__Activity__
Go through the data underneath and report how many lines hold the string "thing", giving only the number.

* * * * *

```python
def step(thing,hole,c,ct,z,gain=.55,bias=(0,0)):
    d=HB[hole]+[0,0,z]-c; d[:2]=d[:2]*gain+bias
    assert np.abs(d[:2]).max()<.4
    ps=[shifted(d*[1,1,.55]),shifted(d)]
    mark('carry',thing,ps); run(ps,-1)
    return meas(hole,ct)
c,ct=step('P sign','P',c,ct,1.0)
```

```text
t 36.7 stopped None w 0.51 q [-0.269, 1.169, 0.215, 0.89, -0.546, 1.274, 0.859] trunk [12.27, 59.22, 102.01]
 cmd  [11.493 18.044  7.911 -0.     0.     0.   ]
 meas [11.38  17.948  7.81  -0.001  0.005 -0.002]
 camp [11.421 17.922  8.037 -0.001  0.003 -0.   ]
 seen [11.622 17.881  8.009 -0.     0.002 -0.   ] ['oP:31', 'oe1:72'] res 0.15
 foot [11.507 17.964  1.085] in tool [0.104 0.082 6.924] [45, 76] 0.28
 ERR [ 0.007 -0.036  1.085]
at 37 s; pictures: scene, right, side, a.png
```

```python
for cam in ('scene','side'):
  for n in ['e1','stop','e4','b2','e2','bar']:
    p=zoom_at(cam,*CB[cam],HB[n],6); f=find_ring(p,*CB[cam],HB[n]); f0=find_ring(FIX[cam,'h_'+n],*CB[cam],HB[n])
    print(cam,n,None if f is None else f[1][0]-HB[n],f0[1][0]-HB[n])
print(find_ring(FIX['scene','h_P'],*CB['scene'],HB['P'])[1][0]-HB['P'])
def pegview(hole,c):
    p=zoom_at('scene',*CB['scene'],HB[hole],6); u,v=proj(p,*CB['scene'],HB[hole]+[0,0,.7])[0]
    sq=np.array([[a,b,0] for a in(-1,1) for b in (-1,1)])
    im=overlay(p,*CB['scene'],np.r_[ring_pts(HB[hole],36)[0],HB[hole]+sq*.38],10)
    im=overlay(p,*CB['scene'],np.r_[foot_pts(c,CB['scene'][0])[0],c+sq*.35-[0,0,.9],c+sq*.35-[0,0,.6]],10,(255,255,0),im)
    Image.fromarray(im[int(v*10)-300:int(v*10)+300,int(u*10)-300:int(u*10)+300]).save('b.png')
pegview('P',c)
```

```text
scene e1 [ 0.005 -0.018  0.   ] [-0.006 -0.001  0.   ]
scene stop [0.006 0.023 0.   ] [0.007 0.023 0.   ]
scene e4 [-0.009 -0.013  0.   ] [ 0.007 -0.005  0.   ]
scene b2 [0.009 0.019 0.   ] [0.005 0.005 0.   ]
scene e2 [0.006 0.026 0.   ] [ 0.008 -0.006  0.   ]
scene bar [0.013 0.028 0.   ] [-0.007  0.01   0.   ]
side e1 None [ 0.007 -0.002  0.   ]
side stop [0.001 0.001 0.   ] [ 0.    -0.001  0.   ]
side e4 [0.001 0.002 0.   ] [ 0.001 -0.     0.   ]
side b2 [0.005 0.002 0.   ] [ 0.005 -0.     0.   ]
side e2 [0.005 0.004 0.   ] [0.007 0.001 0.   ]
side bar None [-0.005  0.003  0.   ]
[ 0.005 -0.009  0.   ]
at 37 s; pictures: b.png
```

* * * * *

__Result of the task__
2